Rhapsodie Macabre

Rhapsody Macabre is a composition for piano and string quartet by Graham Waterhouse. He wrote in 2011 as a tribute to Franz Liszt and played the cello part in the first performance at the Liszt Festival 2011 in Gasteig, Munich.

History, structure and Music

Waterhouse wrote it for the final concert of Liszt Festival in Gasteig that its chamber music with works by Waterhouse contrasted the 200th anniversary entitled " Hommage à Liszt". The title ties to the composer of works by Liszt, his rhapsodies, his 1849 started Totentanz - Paraphrase on Dies irae for Piano and Orchestra and its Arrangement for Piano of Danse macabre from Camille Saint- Saëns. Waterhouse also cited several times the Gregorian on " Dies irae " and used items that he found in Liszt's music: virtuoso piano music, " harmonious colors by chord formations with predominantly thirds or fourths ," " timbre as a structuring agent, extreme registers of the piano, percussive interjections "and the transformation of the main theme in the course of the work", with the " Dies irae " theme plays a special role. The play, a " chamber music concert with elements " is through-composed, but divided into five sections:

  • Allegro alla toccata
  • Presto precipitando
  • Adagio Lusingando
  • Vivace
  • Con moto giusto

The section in the manner of a toccata based on two themes, including the " Dies irae ". In the second section of this issue appears in both lyrical and ironic. In the third section, the strings introduce a vocal melody that takes over the piano and leads to dialogue. The fourth section is a " demonic " Scherzo in 6/8-measure. The finale combines all the topics and ends with a coda, which is denoted by Presto.

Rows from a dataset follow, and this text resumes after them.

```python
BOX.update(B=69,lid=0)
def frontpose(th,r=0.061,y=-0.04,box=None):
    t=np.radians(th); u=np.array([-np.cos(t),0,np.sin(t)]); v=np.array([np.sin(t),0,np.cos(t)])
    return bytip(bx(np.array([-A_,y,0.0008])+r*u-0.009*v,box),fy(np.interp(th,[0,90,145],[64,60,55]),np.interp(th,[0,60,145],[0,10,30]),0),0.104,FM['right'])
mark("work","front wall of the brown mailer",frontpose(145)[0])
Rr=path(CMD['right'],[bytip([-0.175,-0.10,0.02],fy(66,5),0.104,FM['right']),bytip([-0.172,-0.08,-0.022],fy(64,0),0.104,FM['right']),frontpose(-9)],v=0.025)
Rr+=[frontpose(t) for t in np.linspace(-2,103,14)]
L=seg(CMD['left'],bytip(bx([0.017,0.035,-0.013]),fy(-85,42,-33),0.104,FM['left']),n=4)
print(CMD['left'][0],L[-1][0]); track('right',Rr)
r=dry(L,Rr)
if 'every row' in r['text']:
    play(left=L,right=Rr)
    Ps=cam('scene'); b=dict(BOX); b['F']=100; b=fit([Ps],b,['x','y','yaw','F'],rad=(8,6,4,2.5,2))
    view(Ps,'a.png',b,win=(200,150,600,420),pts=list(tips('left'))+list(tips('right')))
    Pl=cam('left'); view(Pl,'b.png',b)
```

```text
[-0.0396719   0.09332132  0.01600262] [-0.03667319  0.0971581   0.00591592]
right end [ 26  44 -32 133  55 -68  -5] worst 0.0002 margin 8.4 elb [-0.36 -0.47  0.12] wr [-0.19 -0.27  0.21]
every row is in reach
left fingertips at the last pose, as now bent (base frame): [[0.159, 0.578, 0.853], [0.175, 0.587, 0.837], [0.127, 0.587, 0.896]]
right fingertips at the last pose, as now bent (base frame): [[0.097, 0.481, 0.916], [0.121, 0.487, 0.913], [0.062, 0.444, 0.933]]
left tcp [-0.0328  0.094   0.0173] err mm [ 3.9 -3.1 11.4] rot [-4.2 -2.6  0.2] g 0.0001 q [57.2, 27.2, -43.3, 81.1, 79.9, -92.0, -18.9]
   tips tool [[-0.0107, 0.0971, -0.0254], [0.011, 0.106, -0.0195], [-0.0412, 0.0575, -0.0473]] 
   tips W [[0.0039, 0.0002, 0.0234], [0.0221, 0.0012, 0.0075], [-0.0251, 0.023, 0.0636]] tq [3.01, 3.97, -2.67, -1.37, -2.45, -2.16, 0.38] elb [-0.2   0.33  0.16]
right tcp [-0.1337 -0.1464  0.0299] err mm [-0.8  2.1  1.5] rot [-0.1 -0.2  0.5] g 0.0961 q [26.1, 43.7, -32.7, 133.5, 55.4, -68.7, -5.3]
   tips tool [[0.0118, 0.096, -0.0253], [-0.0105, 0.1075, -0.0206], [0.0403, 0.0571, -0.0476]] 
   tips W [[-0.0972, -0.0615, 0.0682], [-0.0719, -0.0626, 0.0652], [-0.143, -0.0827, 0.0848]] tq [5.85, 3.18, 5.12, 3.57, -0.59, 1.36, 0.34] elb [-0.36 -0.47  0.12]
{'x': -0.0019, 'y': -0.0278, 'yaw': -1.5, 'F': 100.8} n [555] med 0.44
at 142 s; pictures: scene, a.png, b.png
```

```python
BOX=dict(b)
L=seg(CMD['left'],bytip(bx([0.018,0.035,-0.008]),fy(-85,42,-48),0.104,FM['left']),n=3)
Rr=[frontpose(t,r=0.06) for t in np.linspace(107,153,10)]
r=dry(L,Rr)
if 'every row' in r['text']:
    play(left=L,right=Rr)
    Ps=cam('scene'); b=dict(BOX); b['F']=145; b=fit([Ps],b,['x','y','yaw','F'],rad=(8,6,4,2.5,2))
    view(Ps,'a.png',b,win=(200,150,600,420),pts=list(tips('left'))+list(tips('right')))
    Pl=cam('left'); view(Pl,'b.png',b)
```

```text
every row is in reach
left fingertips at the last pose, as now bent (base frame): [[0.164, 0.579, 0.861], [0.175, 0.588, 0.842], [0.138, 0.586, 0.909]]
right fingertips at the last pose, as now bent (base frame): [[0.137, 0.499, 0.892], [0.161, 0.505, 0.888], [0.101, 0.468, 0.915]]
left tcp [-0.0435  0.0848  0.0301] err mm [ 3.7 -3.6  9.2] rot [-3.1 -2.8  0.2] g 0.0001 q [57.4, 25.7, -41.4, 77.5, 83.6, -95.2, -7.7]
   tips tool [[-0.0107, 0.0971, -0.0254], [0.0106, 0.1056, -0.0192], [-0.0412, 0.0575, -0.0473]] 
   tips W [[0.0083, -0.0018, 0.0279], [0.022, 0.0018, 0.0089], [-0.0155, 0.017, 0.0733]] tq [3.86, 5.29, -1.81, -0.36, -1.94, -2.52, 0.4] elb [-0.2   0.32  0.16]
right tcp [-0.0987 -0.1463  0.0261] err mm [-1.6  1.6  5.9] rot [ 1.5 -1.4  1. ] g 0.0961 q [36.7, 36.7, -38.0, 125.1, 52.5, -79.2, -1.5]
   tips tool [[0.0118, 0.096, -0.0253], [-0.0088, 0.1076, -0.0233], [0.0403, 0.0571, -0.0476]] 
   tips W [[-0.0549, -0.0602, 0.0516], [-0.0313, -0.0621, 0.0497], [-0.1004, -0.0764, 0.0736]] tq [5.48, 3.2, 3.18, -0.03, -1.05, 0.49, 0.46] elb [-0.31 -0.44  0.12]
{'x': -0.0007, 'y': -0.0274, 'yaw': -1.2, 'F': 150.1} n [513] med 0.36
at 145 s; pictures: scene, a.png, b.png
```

A review in the Süddeutsche Zeitung compares the music with a " spooky - dream ride through surreal landscapes, full of surprising twists and events."

Performances

The premiere was 23 October 2011 played in the context of the Liszt Festival of the pianist Valentina Babor, strings of the Munich Philharmonic, Clément Courtin, Namiko Fuse and Konstantin Sell Home, and the composer as a cellist. The ensemble played several concerts in the Munich area, for example, on 20 March 2012 at the Munich College of Music in a confrontation with piano quartets of Beethoven and Three Pieces for Solo Cello by Waterhouse. The musicians played the first performance in England on 9 October 2012 in London at Highgate School, whose pupils was the composer, in a portrait concert. The reviewer described the work as a mini - piano concert.